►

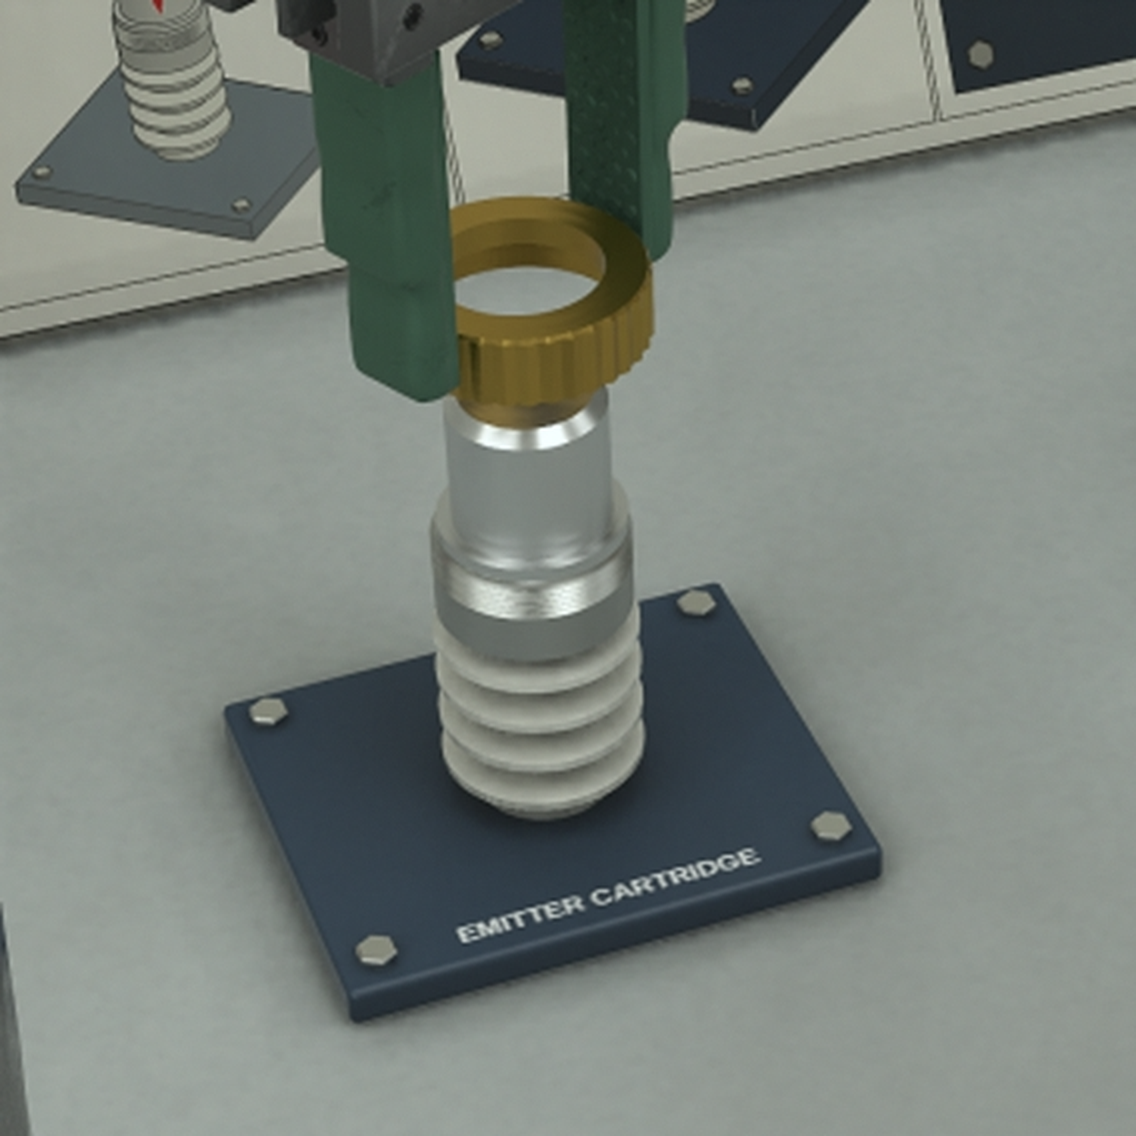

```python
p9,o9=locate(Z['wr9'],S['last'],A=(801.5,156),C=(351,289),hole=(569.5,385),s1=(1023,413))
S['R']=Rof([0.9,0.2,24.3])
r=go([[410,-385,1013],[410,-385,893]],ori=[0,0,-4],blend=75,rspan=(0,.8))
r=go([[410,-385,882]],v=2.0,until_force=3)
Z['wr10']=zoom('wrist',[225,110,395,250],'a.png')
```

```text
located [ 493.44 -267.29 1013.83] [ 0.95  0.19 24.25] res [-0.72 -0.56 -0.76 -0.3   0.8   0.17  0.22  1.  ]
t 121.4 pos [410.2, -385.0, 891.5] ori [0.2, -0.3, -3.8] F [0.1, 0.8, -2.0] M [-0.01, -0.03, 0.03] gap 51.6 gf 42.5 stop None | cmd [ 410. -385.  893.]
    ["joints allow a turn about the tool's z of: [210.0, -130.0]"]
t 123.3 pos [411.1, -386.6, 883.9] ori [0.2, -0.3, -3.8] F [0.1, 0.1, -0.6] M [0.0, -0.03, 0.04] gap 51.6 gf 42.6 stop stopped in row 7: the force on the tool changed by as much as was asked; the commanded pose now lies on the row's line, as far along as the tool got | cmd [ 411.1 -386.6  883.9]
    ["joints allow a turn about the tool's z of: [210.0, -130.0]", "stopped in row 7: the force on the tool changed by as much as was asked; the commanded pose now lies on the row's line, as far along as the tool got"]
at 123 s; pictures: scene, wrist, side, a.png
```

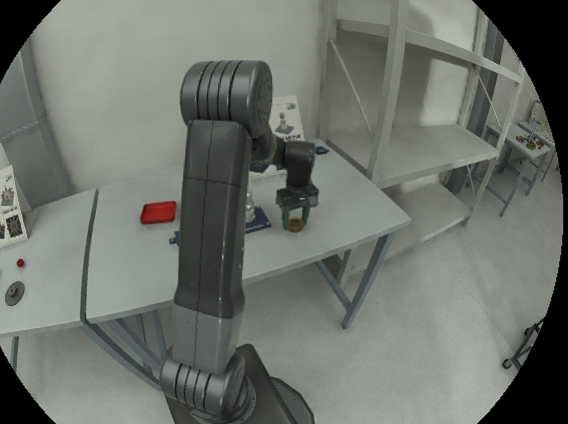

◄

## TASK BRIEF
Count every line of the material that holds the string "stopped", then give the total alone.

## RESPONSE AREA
2